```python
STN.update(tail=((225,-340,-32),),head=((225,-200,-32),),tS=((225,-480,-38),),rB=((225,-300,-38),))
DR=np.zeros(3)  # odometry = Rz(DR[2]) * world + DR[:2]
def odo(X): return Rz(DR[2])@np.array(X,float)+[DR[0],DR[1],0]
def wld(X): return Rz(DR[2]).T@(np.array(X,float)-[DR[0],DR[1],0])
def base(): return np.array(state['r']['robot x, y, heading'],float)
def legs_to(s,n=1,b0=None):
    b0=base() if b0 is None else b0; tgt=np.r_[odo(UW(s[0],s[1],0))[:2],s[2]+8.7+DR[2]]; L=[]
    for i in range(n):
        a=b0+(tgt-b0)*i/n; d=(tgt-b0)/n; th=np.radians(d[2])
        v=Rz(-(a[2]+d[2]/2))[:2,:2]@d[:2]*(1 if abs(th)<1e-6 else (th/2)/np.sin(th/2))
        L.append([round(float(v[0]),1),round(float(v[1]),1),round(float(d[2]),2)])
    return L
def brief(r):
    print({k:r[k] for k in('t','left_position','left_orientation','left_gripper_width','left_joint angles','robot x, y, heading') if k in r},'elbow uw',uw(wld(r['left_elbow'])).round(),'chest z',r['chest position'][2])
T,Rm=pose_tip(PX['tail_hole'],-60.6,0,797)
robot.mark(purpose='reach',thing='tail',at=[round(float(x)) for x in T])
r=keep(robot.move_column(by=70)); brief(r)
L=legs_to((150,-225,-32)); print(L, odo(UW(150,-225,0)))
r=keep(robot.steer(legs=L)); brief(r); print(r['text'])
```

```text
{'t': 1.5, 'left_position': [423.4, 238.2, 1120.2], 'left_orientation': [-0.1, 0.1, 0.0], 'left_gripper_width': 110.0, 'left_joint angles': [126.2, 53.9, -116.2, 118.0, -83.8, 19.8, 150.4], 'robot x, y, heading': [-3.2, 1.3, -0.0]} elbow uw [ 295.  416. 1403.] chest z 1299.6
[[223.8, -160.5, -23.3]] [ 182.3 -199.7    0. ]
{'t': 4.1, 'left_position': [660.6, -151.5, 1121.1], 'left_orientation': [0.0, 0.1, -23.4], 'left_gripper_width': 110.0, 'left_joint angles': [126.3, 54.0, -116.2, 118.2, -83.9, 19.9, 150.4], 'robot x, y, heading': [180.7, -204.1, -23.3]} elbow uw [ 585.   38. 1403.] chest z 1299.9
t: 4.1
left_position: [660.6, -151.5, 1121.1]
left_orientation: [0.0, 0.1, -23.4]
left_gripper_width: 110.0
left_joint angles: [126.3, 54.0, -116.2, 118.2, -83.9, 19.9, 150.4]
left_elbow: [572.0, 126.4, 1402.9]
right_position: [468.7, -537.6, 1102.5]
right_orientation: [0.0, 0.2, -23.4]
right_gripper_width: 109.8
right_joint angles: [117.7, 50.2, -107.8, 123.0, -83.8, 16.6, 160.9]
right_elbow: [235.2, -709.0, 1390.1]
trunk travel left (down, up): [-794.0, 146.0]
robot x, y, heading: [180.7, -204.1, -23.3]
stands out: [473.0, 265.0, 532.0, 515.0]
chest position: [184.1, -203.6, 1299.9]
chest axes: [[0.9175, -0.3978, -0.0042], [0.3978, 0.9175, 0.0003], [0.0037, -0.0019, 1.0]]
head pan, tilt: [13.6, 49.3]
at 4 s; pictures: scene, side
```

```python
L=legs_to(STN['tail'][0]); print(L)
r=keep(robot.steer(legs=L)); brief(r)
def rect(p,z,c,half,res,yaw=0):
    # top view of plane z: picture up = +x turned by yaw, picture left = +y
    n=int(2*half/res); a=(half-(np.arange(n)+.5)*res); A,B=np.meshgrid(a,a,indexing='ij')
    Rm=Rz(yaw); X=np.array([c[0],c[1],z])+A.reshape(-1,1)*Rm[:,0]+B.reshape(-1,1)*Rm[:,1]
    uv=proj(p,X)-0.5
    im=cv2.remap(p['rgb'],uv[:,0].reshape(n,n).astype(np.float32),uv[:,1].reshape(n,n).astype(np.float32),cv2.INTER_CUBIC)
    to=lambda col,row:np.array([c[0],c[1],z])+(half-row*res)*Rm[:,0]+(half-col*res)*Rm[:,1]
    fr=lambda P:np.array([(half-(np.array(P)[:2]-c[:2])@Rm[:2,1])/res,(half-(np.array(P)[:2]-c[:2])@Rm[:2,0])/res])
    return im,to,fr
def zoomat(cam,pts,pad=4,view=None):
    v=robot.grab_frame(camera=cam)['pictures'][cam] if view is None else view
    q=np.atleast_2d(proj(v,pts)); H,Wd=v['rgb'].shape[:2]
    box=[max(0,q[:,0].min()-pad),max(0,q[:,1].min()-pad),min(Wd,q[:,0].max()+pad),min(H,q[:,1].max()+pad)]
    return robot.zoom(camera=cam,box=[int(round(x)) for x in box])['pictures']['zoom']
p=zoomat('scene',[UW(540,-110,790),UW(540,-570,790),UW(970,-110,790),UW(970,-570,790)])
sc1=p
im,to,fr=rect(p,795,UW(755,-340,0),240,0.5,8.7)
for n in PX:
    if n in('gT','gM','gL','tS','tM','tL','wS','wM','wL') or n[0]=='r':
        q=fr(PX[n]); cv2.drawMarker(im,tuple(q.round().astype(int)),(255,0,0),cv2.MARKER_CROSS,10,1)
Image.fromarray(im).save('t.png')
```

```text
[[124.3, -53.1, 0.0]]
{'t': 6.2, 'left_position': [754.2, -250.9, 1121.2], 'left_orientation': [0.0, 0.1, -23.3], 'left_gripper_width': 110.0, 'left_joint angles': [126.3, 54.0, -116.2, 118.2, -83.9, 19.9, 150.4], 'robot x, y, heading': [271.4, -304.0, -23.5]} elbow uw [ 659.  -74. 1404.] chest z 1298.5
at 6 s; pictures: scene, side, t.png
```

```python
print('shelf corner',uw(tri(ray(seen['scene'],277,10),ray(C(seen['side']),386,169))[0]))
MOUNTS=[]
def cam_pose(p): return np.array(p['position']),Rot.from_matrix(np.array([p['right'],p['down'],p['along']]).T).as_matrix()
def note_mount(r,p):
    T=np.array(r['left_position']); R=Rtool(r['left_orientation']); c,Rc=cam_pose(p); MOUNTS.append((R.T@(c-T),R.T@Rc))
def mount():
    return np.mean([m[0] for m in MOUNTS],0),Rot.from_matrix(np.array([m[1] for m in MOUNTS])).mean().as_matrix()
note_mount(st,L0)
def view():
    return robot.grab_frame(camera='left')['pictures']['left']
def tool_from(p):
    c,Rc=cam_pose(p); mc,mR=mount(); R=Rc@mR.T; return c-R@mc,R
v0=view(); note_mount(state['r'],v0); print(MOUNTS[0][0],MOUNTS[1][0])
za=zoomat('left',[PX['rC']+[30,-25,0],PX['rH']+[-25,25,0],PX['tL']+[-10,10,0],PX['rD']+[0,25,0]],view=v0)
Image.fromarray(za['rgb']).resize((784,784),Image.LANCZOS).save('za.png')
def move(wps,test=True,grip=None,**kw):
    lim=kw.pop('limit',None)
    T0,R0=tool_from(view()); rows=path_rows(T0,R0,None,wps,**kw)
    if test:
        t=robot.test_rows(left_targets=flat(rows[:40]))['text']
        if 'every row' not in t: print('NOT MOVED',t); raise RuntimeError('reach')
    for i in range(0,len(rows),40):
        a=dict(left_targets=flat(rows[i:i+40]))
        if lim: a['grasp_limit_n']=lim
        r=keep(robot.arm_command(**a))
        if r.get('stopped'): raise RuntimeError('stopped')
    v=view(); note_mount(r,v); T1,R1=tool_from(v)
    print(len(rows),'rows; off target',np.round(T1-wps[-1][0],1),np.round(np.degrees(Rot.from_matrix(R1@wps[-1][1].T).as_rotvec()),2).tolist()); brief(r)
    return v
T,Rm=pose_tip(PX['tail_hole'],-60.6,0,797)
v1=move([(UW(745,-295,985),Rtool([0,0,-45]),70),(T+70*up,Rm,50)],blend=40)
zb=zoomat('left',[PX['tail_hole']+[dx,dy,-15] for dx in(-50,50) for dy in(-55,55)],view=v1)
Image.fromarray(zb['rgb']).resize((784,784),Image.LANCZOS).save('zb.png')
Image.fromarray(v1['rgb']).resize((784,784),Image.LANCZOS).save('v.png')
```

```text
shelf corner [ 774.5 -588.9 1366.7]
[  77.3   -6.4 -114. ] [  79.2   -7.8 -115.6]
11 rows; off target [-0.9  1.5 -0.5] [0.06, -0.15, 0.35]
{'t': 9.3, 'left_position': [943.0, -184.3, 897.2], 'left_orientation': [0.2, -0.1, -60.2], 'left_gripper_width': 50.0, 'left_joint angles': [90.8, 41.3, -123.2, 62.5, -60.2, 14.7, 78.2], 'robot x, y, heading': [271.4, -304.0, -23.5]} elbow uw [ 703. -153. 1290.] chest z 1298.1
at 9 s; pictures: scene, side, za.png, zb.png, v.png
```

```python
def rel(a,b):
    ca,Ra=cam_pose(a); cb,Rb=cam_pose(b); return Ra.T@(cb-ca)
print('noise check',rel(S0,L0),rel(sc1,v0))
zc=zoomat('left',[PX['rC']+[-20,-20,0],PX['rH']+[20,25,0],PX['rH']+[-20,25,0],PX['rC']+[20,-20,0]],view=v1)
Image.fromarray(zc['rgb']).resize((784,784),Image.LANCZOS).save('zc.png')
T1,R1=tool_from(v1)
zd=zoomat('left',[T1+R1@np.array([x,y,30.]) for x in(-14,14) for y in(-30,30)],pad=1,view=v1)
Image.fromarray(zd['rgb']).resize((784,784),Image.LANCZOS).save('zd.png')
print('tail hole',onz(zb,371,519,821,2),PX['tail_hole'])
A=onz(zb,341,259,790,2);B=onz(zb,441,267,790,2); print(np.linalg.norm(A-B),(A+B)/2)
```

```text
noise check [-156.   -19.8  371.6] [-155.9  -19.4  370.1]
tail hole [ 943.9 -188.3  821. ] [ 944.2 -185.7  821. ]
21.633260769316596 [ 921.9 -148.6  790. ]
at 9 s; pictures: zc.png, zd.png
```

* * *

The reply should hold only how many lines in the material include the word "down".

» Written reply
2